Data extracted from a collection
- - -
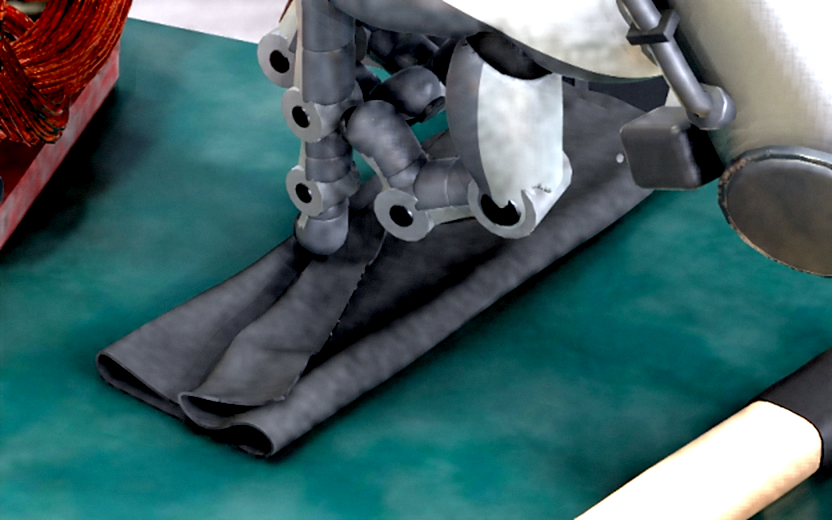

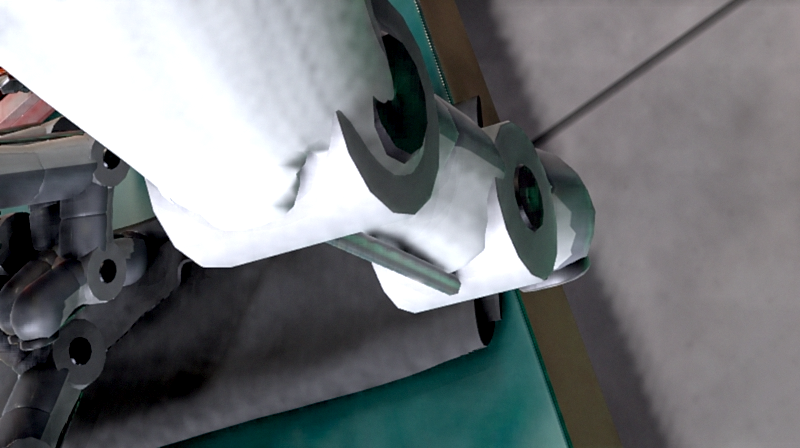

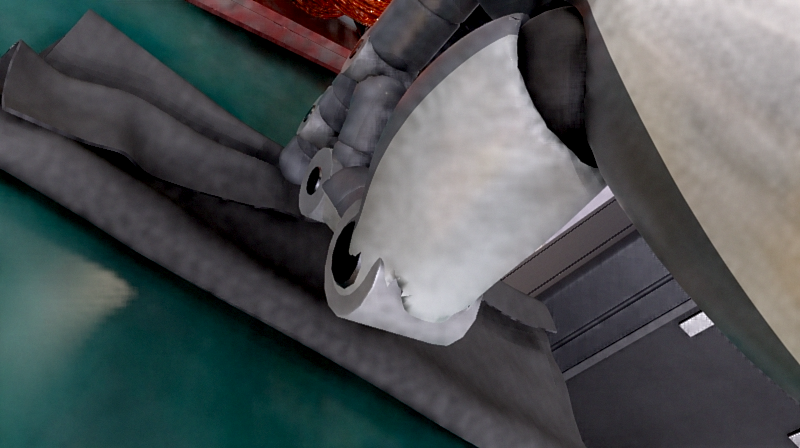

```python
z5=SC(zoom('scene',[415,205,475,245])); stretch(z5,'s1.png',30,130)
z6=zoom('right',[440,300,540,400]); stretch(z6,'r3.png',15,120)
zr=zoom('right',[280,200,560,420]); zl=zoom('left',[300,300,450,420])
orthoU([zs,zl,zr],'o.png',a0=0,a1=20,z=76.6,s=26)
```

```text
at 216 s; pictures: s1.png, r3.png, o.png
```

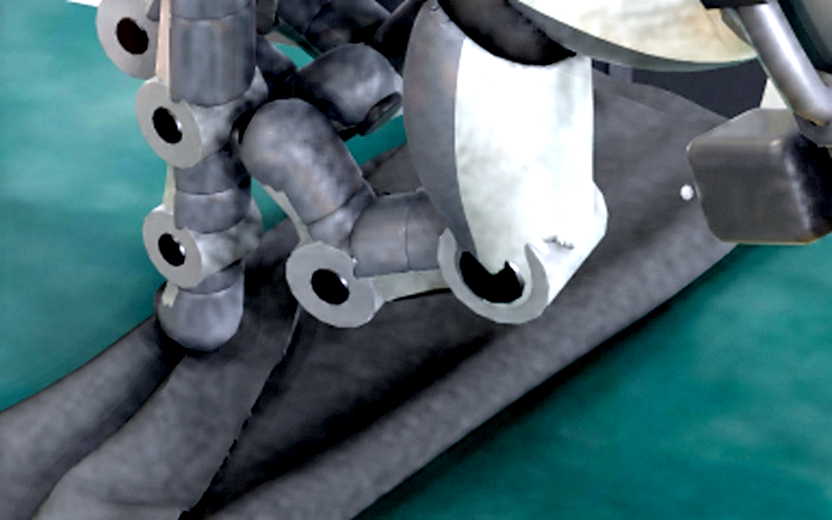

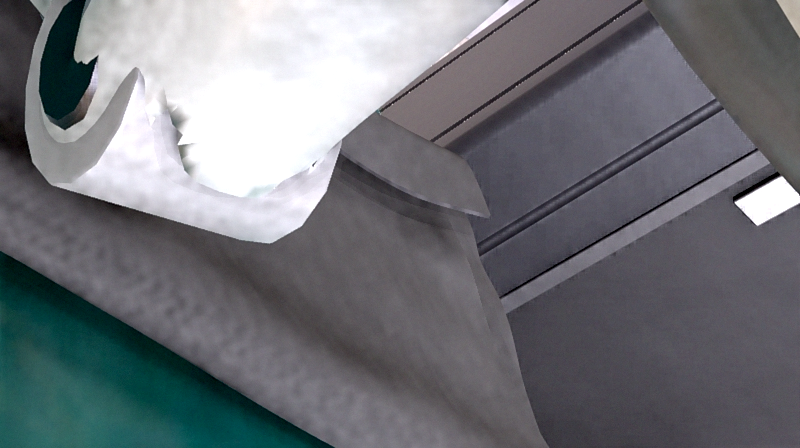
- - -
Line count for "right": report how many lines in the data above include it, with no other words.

2